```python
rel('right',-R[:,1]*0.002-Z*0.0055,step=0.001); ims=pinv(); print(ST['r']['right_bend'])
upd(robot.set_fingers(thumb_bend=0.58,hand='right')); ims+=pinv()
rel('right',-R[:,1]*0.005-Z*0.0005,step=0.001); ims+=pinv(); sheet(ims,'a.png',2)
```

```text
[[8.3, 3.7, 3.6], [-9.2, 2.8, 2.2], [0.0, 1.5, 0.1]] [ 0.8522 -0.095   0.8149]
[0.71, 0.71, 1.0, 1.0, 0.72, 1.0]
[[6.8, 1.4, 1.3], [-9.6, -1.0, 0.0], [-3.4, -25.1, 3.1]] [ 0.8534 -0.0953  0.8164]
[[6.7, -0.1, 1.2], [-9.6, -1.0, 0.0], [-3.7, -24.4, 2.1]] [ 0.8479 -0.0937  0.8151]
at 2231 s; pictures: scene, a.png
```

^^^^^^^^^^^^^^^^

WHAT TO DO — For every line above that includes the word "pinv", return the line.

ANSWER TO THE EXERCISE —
rel('right',-R[:,1]*0.002-Z*0.0055,step=0.001); ims=pinv(); print(ST['r']['right_bend'])
upd(robot.set_fingers(thumb_bend=0.58,hand='right')); ims+=pinv()
rel('right',-R[:,1]*0.005-Z*0.0005,step=0.001); ims+=pinv(); sheet(ims,'a.png',2)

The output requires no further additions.